|| | ||S|| | ||O|| | ||N|| | ||E|| | ||T|| | ||Á|| | ||R|| | ||I|| | ||O|| | ||||| | ||||| | ||||| | || |
Auta de Souza (Macaíba RN 1876-1901)
Com a paulista Francisca Júlia e a carioca Gilka Machado compõe o grande
trio feminino pré-modernista. Se Francisca é a mais social e Gilka a
mais carnal, Auta é certamente a mais espiritual das três. Só não a
chamo de "rainha do céu" (assim como Cecília Meireles é a "rainha da
reticência") porque soaria sacrílego e há outras palavras recorrentes em
sua poesia além de "céu", como "alma", que segundo alguns seria indício
suficiente para enquadrá-la no simbolismo, enquanto os parnasianos lhe
sentiriam a falta.
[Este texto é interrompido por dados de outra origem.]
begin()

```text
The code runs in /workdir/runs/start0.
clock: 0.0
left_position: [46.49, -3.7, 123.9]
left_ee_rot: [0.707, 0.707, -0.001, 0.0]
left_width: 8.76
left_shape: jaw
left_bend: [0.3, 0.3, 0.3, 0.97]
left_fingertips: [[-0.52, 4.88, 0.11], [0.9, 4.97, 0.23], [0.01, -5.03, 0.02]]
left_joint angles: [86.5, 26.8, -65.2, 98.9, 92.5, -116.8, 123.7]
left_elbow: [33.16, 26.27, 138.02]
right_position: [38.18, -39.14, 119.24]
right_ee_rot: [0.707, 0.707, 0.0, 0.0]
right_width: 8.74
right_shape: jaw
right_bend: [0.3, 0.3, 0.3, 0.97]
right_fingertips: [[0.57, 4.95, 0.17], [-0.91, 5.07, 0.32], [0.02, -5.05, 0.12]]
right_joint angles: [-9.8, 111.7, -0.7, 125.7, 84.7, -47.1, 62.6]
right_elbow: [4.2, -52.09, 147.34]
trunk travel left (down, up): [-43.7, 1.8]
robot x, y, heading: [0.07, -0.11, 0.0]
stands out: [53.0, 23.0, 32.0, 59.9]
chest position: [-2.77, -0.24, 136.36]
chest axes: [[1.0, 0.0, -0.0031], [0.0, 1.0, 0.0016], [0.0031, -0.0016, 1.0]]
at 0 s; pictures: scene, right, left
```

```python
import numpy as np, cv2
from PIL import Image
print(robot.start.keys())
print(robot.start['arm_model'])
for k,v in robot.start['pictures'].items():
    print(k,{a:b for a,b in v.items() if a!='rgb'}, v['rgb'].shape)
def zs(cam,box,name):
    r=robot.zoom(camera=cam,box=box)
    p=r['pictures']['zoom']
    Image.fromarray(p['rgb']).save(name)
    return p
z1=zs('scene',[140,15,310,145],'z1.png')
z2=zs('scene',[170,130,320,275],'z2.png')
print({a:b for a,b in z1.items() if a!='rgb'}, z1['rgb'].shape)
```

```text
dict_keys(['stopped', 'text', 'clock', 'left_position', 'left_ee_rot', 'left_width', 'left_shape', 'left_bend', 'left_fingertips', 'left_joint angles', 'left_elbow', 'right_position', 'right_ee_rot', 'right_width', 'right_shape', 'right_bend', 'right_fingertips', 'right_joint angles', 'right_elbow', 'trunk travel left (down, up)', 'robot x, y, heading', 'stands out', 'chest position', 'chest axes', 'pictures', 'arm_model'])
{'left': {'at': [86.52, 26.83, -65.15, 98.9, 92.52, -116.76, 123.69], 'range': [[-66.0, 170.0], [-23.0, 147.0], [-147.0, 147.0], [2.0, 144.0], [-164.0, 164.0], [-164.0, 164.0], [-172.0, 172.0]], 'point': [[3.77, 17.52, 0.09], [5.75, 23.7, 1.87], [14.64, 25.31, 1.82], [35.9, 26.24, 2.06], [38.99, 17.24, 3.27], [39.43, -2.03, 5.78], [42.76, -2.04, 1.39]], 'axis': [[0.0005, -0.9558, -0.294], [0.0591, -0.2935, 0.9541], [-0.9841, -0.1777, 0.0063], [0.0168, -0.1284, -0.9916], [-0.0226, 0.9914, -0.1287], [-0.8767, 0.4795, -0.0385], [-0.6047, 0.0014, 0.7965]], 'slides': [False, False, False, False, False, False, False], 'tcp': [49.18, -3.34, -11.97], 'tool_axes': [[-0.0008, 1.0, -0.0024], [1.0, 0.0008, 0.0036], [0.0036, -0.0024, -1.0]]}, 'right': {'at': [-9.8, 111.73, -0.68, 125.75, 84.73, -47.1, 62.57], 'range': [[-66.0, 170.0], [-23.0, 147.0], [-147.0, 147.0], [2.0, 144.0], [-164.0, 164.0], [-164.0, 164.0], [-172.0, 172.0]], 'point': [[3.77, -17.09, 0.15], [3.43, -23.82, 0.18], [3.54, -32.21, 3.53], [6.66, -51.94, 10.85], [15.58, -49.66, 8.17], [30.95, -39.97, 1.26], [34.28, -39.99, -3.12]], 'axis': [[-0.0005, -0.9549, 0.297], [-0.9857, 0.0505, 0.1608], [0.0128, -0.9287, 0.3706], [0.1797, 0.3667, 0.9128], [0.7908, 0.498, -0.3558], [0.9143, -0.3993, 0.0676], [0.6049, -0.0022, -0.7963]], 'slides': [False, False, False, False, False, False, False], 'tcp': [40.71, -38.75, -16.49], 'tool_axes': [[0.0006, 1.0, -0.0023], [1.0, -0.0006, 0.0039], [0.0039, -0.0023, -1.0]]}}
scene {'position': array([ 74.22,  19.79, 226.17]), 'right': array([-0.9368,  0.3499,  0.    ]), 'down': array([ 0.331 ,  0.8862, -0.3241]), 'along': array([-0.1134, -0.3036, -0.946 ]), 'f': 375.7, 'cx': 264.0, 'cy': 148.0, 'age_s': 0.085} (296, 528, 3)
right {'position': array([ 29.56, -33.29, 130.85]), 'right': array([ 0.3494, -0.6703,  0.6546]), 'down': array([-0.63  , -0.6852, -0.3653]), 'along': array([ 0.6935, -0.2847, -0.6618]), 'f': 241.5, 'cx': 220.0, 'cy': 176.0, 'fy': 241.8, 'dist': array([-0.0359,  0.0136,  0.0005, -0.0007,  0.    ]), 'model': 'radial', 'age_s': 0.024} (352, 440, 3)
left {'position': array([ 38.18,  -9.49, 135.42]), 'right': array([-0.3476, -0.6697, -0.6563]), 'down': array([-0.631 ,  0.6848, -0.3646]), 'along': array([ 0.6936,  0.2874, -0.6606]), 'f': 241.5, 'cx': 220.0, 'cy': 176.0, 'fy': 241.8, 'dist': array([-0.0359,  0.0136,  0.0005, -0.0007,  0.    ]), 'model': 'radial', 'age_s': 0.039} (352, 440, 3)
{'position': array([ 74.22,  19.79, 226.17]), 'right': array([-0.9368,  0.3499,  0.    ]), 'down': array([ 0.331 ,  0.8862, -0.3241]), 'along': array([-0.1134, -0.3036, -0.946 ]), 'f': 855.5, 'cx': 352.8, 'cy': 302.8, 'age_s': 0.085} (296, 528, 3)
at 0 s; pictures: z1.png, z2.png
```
Na dor da doença, na perda de entes queridos, na
morte prematura e no único livro, seu caso se assemelha ao de Augusto
dos Anjos; no elogio de Bilac faz companhia a Francisca, mas na técnica
do soneto (em Júlia mais sofisticada e em Auta mais despojada) e na
temática (em Júlia mais eclética e em Auta mais presa à tragédia
familiar e à infância) essas duas figuras se distanciam. Para mim estão
tão próximas e íntimas quanto Gilka, todas inesquecíveis poetisas.
Repito: po-e-ti-sas.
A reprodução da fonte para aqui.